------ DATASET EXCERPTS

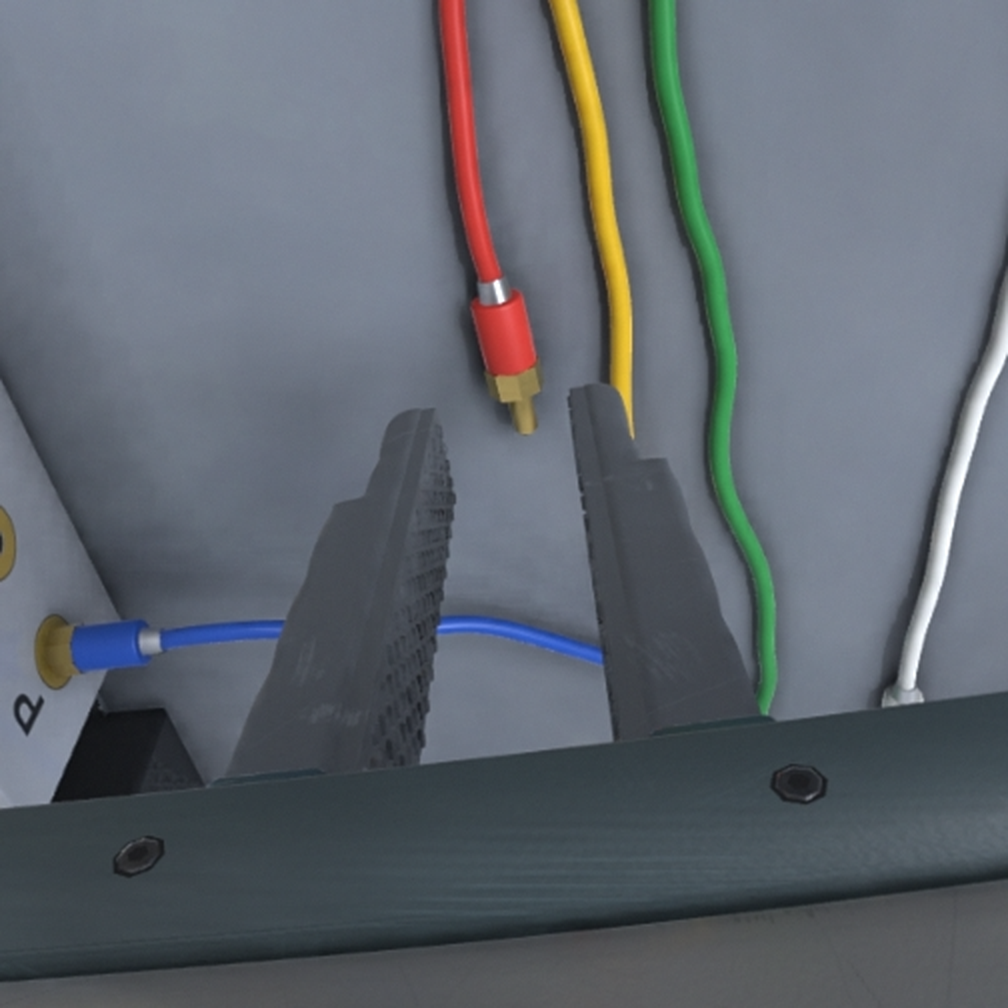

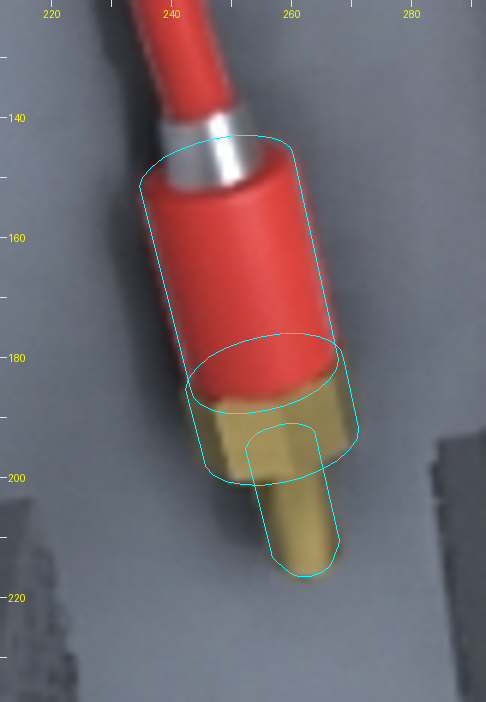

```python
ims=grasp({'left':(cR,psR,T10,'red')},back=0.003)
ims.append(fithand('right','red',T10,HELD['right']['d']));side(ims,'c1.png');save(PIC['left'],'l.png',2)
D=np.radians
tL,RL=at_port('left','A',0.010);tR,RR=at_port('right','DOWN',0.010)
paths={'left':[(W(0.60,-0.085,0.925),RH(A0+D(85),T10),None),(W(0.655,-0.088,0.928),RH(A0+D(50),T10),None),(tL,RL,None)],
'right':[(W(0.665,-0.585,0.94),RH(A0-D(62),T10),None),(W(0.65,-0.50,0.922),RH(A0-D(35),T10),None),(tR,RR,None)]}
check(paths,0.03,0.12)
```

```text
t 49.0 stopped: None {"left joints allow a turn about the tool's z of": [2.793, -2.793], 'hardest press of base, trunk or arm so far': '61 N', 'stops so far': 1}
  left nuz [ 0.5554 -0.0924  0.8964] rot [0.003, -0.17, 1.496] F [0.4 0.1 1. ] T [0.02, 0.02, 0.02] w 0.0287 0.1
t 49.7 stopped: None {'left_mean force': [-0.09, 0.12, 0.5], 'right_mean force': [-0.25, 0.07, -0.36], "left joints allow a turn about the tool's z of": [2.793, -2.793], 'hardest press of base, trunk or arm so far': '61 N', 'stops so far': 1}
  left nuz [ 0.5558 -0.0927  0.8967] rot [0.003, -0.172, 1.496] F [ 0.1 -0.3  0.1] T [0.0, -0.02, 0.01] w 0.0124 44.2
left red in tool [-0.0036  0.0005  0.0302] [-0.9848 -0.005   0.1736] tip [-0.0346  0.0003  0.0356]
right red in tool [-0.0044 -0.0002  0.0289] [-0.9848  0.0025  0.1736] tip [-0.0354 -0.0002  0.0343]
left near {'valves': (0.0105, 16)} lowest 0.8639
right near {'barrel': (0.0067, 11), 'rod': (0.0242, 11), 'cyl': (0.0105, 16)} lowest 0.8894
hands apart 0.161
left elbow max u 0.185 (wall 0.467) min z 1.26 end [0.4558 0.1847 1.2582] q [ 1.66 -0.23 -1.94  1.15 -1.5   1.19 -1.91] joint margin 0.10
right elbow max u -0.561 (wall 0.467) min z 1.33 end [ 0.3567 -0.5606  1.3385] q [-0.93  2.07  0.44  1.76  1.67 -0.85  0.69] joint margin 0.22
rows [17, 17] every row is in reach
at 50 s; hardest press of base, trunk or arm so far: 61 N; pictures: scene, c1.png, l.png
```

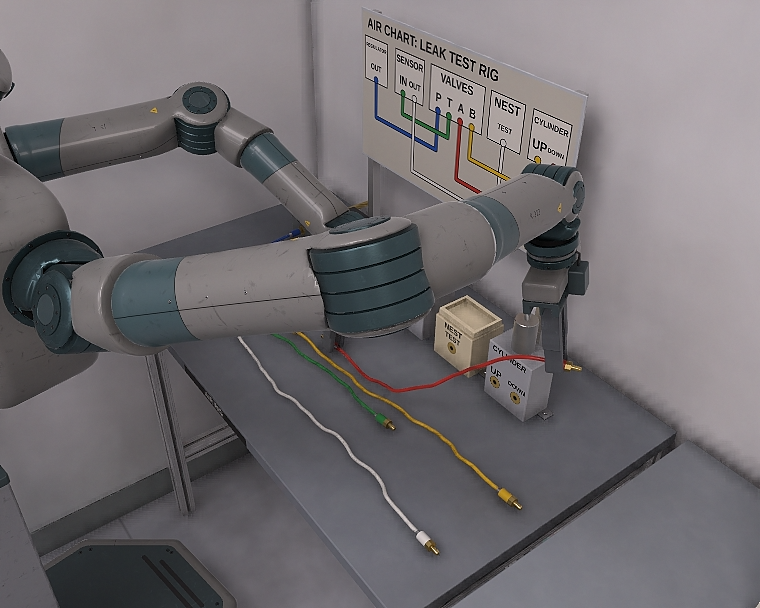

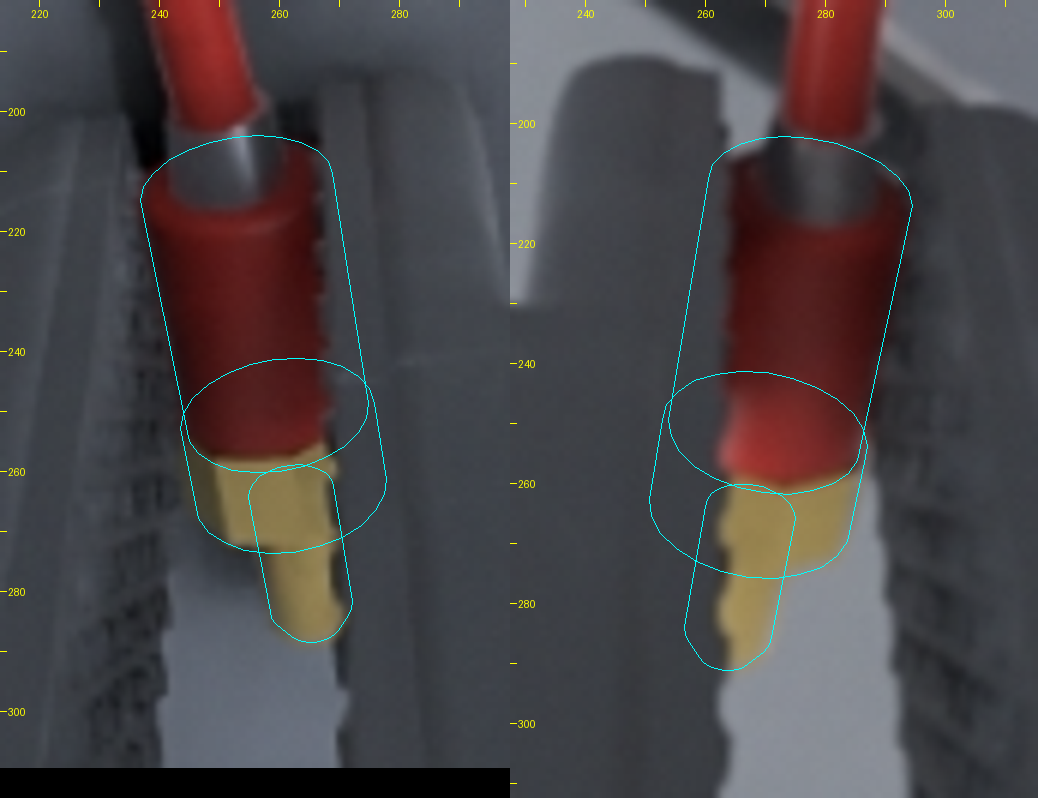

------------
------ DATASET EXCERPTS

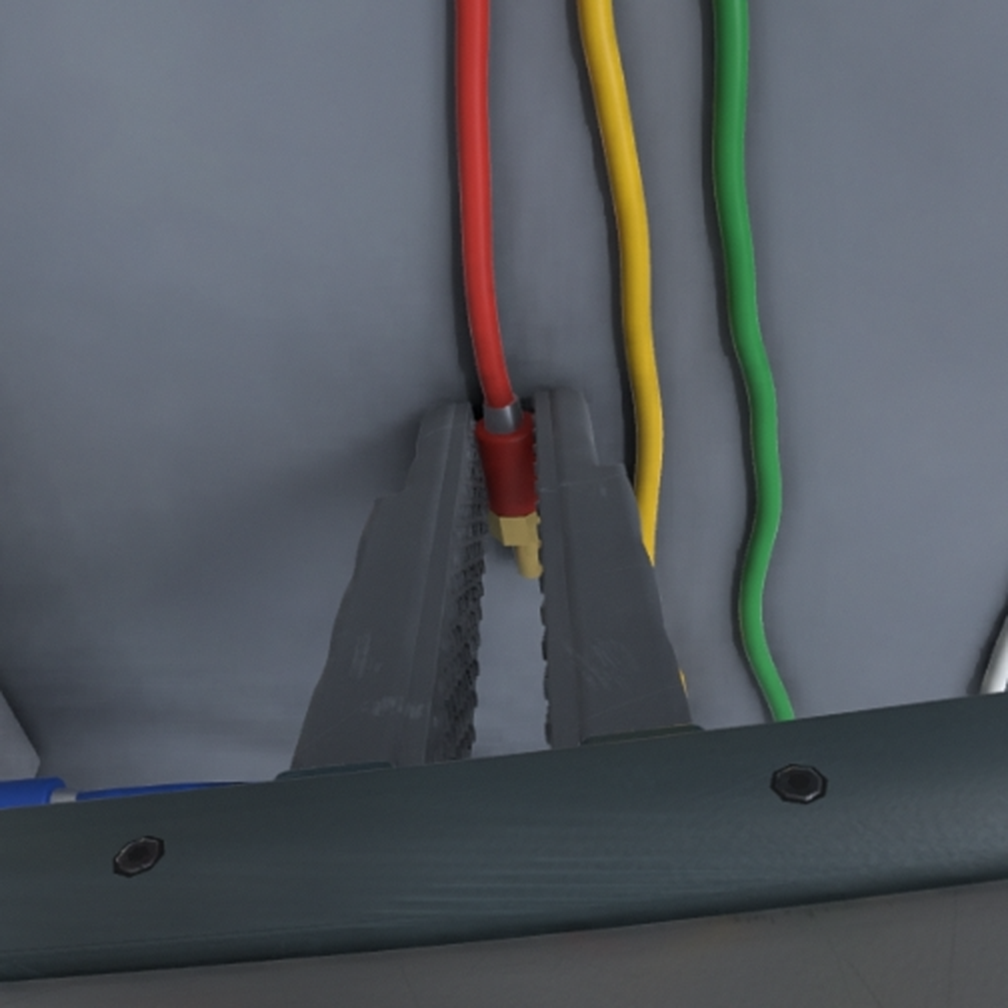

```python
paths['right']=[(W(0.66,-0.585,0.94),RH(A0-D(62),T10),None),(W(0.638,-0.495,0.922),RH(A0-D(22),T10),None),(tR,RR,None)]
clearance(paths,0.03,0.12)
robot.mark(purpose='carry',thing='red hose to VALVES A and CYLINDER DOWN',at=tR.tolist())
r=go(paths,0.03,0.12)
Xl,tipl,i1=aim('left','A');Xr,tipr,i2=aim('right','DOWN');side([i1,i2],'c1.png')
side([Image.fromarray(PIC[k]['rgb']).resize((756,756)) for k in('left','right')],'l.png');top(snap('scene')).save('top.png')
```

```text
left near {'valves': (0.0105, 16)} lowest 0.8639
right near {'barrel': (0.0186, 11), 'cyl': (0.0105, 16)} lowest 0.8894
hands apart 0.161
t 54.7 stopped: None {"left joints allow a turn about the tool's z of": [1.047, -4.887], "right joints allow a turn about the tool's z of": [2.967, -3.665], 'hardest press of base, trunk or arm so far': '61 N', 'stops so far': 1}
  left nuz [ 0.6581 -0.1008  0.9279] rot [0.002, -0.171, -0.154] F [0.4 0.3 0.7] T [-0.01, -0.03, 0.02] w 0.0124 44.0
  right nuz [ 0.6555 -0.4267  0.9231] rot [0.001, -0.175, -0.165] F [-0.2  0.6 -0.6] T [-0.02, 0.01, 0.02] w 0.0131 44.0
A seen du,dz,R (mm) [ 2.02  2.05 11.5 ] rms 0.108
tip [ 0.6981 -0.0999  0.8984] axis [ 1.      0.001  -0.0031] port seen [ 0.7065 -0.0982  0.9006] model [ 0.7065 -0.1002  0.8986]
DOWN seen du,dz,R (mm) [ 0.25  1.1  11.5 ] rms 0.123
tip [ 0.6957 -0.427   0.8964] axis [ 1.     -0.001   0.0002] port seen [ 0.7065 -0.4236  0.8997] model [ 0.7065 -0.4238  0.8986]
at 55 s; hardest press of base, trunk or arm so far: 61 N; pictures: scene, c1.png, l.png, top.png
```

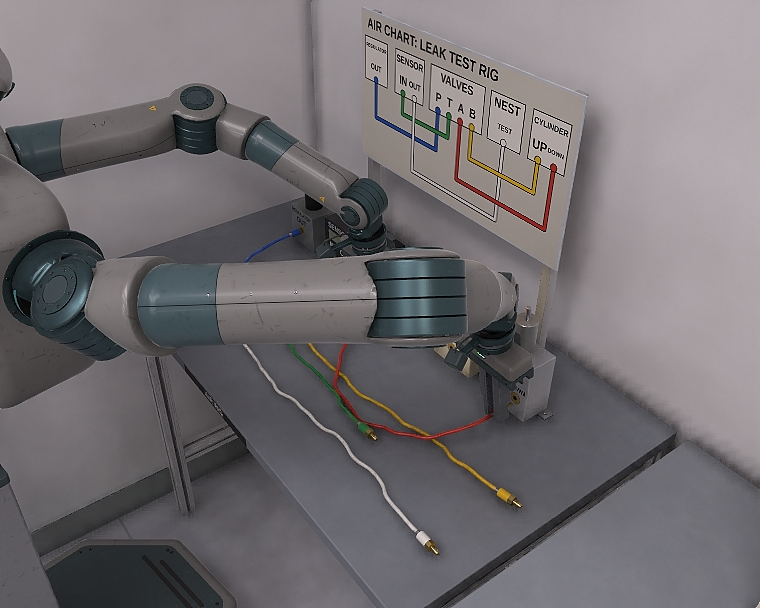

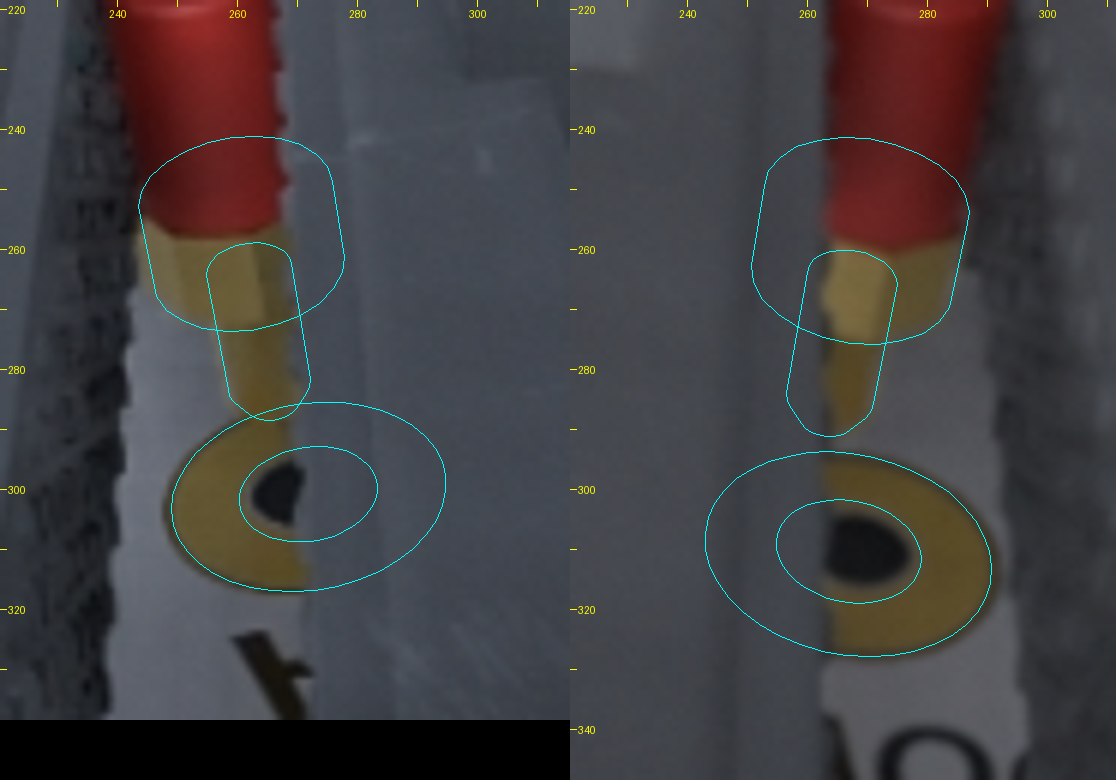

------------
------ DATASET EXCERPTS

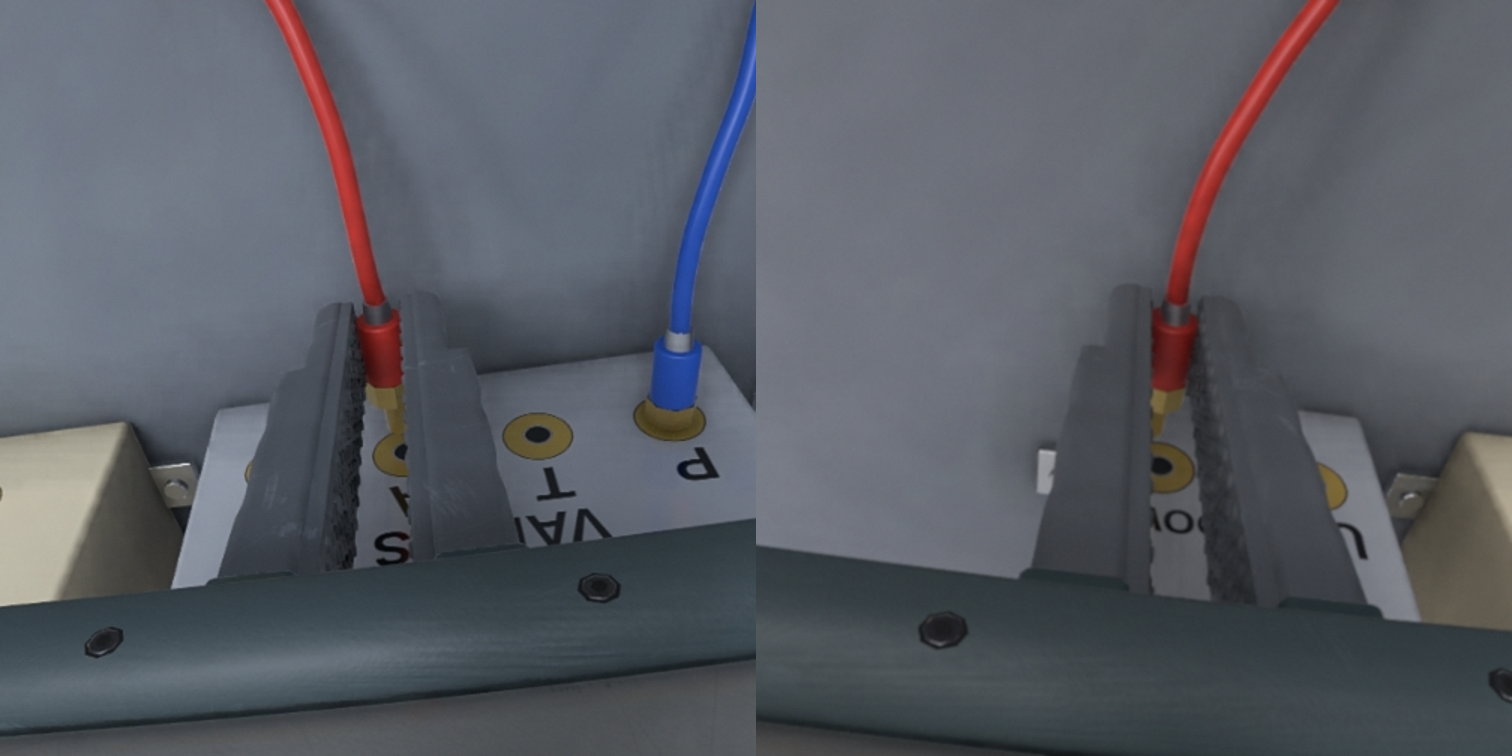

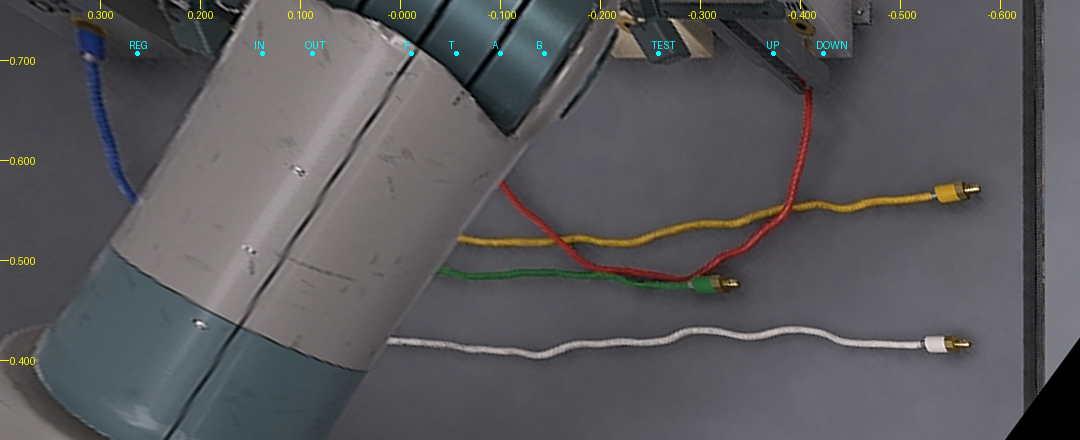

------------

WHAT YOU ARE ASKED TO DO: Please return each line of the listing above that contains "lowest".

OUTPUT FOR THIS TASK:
left near {'valves': (0.0105, 16)} lowest 0.8639
right near {'barrel': (0.0067, 11), 'rod': (0.0242, 11), 'cyl': (0.0105, 16)} lowest 0.8894
left near {'valves': (0.0105, 16)} lowest 0.8639
right near {'barrel': (0.0186, 11), 'cyl': (0.0105, 16)} lowest 0.8894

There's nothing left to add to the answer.